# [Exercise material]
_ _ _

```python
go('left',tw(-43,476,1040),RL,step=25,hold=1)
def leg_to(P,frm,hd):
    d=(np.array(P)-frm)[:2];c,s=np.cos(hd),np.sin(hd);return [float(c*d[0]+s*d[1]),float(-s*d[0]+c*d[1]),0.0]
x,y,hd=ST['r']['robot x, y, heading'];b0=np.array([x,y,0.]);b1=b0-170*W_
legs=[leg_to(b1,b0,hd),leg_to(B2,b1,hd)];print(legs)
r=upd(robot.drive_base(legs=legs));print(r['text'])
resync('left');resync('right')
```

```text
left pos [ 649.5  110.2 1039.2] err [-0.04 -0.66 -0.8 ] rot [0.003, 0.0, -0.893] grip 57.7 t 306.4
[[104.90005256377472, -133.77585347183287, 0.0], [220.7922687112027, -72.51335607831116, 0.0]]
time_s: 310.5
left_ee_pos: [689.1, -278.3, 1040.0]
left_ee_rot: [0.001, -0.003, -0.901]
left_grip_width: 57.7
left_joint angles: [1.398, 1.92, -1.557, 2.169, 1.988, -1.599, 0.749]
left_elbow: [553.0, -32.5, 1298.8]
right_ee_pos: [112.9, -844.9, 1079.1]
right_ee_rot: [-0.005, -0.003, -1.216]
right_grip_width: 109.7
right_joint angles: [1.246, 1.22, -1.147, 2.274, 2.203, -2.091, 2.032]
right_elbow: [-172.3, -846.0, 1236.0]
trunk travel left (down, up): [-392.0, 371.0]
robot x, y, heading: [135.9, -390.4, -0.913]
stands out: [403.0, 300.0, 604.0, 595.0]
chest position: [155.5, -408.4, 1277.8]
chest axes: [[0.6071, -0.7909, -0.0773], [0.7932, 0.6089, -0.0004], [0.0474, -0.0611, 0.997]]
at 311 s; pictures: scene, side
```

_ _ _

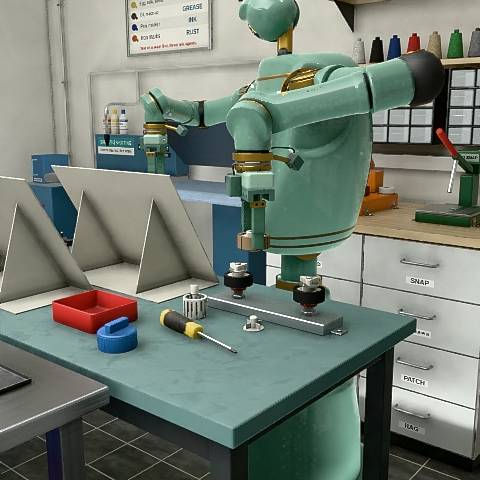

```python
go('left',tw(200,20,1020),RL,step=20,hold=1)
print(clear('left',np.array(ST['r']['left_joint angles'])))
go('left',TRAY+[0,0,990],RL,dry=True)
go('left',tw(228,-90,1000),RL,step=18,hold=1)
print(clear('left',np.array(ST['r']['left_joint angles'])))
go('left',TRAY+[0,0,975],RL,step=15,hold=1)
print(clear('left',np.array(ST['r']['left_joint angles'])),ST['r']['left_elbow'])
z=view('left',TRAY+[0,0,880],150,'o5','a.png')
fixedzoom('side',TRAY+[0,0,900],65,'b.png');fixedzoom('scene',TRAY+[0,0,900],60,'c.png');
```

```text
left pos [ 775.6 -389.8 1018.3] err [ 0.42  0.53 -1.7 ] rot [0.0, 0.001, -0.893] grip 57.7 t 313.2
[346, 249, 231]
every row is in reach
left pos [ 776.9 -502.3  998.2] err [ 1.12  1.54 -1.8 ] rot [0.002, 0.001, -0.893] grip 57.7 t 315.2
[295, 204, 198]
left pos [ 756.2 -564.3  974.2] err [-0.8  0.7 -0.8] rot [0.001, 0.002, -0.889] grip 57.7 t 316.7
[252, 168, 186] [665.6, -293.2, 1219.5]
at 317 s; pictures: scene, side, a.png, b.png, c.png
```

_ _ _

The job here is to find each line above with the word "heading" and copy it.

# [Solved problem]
x,y,hd=ST['r']['robot x, y, heading'];b0=np.array([x,y,0.]);b1=b0-170*W_
robot x, y, heading: [135.9, -390.4, -0.913]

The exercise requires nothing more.